Do what, I always wondered. Secede again? Reinstate slavery?
From the songwriters:
Levon Helm recalls: “Robbie and I worked on the song up in Woodstock. I remember taking him to the library so he could research the history and geography of the era for the lyrics and make General Robert E. Lee come out with all due respect. It was another of those workshop songs we worked on a long time before we got it down.
Robertson’s take on the events that ripped the nation apart are not siding with any of the parties but rather describe the sentiment and human suffering of a confederate soldier at the end of and shortly after the war."
Comparing Robbie Robertson to Charlie Daniels is just wrong.
“The General” remains an awesome film even if the protagonist was a Confederate.
We’re really not hearing the same song.
… did you miss the last line of the third stanza *again *?! ![]()
I feel like a really bad person for thinking that this is a pretty witty name for a band.
No, it looks at the point of view of someone from the South and treats them as an actual human being who might have a complex life, conflicting emotions, and experiences of their own instead of being a paper-thin purely evil Snidley Whiplash charature.
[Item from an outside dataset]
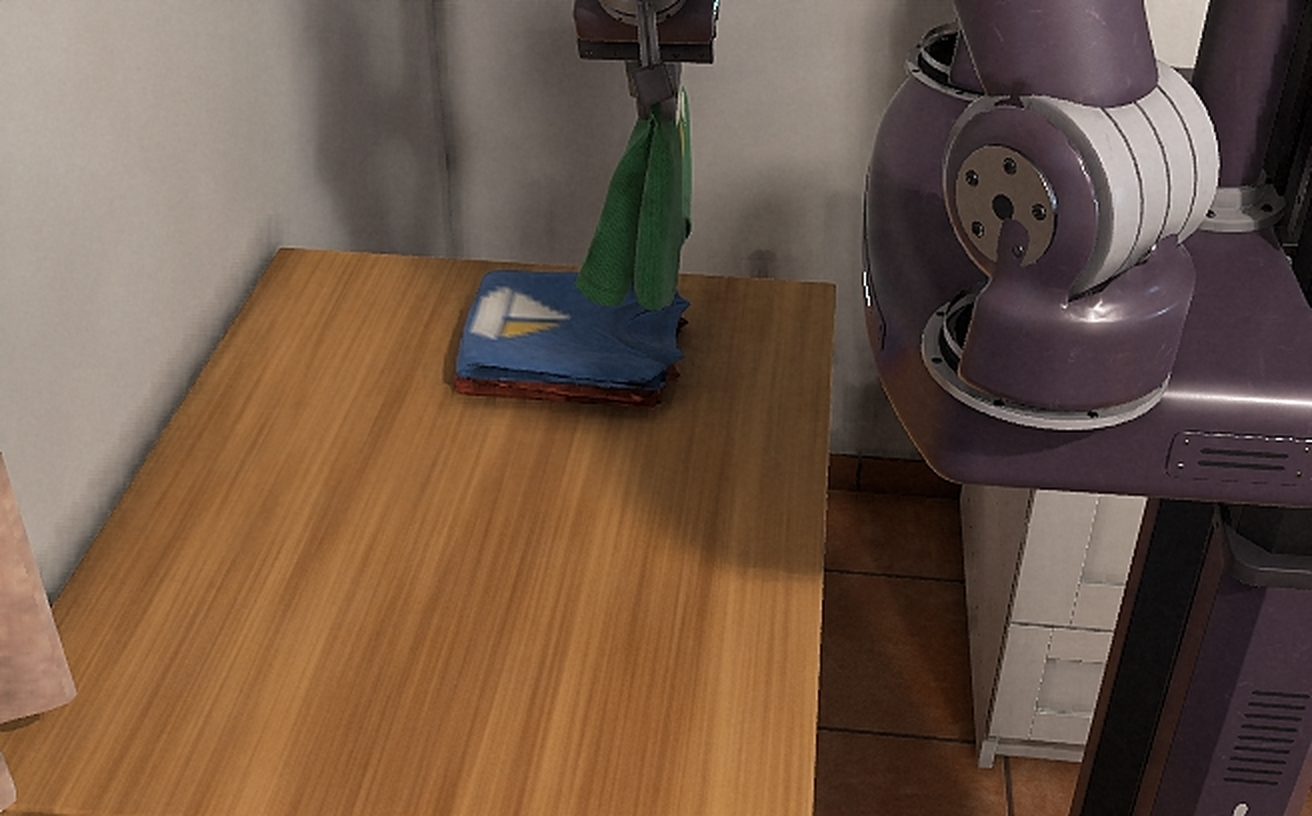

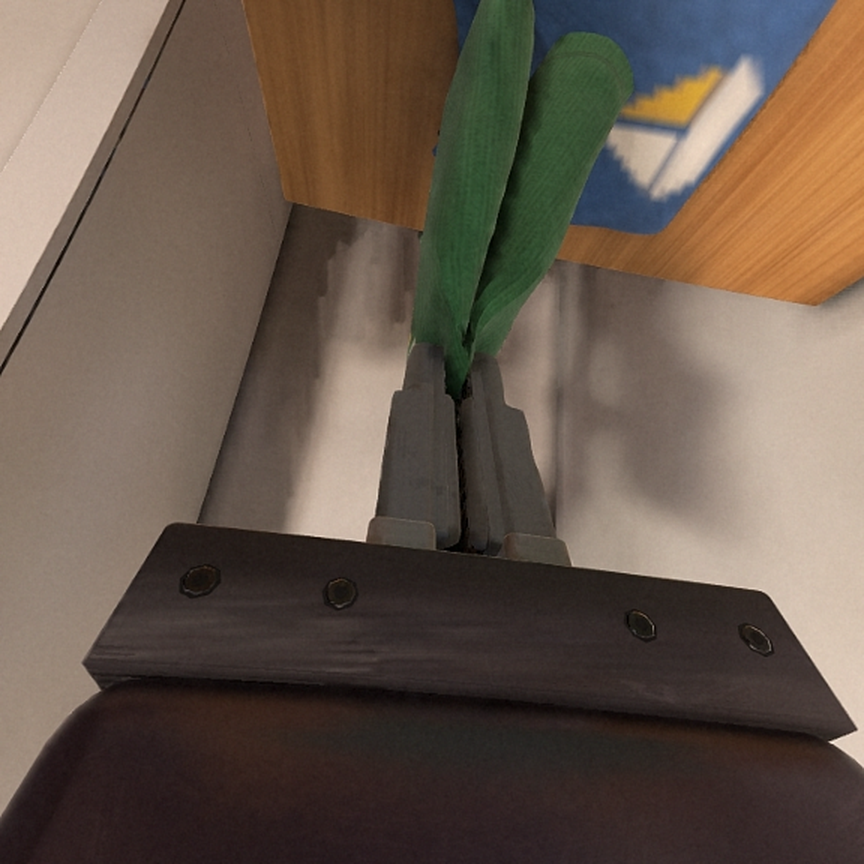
Which is a cardinal sin for internet WOKE culture.
It takes some skill to lament the death of nuance and seeing the world from multiple angles while in the same breath caricaturing entire swathes of people with the heaviest, broadest brush within reach ; but damn if you didn’t pull it off with gusto there, Darren.
Get their asses kicked, spend the next century suckling at Uncle Sam’s teat while whining about welfare queens and selling out democracy to any racist conman who panders to their theocracy.
Fuck Charlie Daniels.
And to head it off, fuck this guy from the Oak Ridge Boys as well:
Where ya been? Denying people who honor racist and treasonous parts of the US past is the WORST part of the PC culture!